Chapter 1
Man made punishment
While claims as to the universal nature of the law and its equal applicability across society have been challenged by many philosophers across the ages, theories of punishment have not been held up to the same scrutiny. Penal theory has, in the main, considered how society should rightfully and justifiably respond to an offending act but in the goal to develop regimes of penality there has been little reflection on the unequal distribution of power and agency within the societies in which practices of punishment operate. Liberal theories have considered the threat of punishment as a deterrent necessary for the maintenance of social order without questioning the nature of that order which is to be sustained and the manner in which it may be differently constituted for various social groups. Retributive practices have based their argument on a moral judgement, that punishment is a justified response to a wrongdoing which should reflect the harm of the crime committed, without a consideration of the ways in which morality is both differently applied and policed across society. While the nature of and rationalisations for punishment have undergone significant paradigmatic shifts over the centuries, each system has been considered as germane to all members of the society in which it has been applied and considered as the most apposite method through which all those who have been wronged can be afforded some sort of redress. There has been little room in these different conceptions of punishment and its utility for a consideration as to how practices of punishment may be differentially experienced or understood by the law-breaker themself, or indeed as to how punishment may be more or less effective for different social groups. The rules and justifications for different models of punishment have been considered as universal systems which should be applied to all.
The punishment models which we currently utilise in order to frame our response to law-breaking were developed prior to the formation of critical theories such as feminism which have highlighted the unequal distribution of rights across societies. Established and centuries-old theories of punishment have become deeply entrenched into our ways of thinking about and practising punishment and in justifying the right to punish. These established approaches suggest that punishment is located outside of and above the messy structures of everyday life and that the principles on which punishment is based constitute universal truths. Indeed for many these truths have been decreed by a higher power, whether that be earth-bound or heavenly, with a paternal concern to ensure a better society for all. Punishment is accepted as a constant in society and as based on a system of morals which supersede the day-to-day exercise of authority and which ultimately hold us all to account whatever our position in society, regulating the behaviour of all on equal terms. We are, as a society, less familiar with the more critical and complex understandings of punishment which have more recently emerged over the last 100 or so years and which have called for a new approach to our understanding of punishment (see discussions of Marx, Nietzsche, Foucault and Menninger in Tunick 1992). These radical critiques have considered punishment as linked to extant social conditions, less a response to crime than an expression of social and economic power and its maintenance. Punishment regimes have been reconceptualised as systems through which the powerful maintain their hold over society and find justification in their reproach and censure of ideas and individual actions which threaten the maintenance of power, and which also hold the powerful to a different set of standards than those which are applied to the powerless (Tunick 1992).

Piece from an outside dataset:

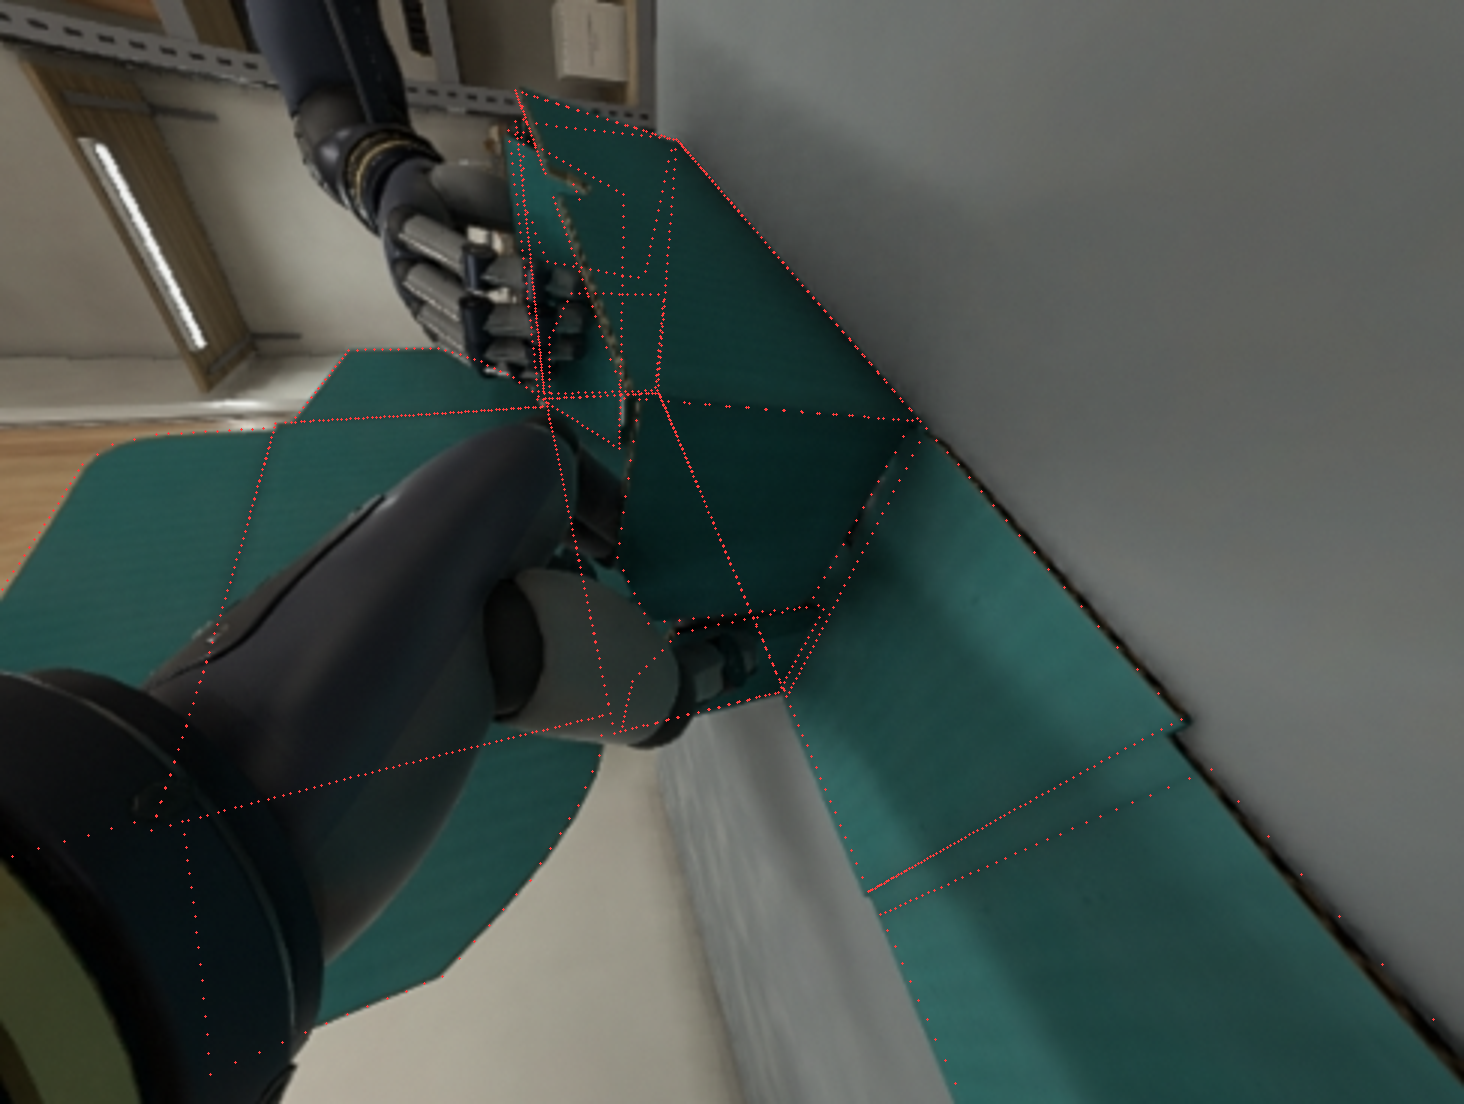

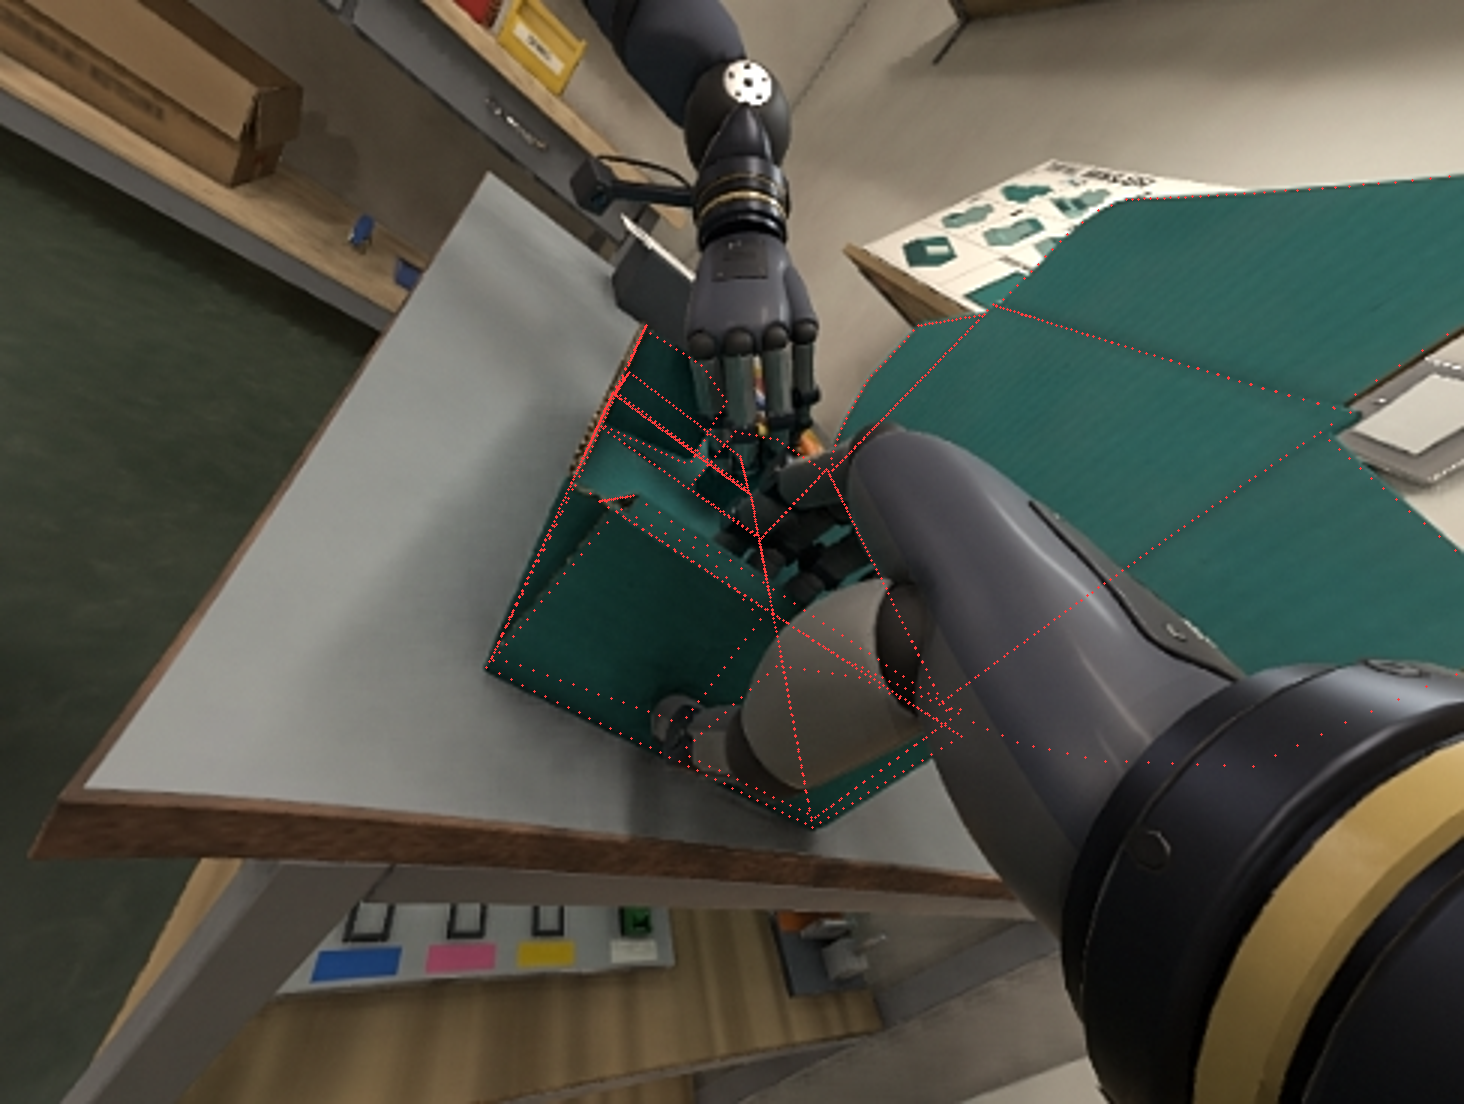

The development of punishment in practice and in theory has missed numerous opportunities to include the perspectives of women. As a consequence the theory and practices which have been developed have been masculinist in the extreme; not only have womenâs experiences been ignored but an underlying and overwhelming misogyny has gone unremarked. As we will see in the following exploration of punishment over the centuries, it took the blossoming of second-wave feminism and its interventions into the subject from the late 1960s before any serious account of the punishment of females was attempted. The remainder of this chapter considers this writing out of women and later turns to the early attempts by feminists to put right this wrong and to challenge masculinist accounts of the place which punishment has held in societies, contemporary and past.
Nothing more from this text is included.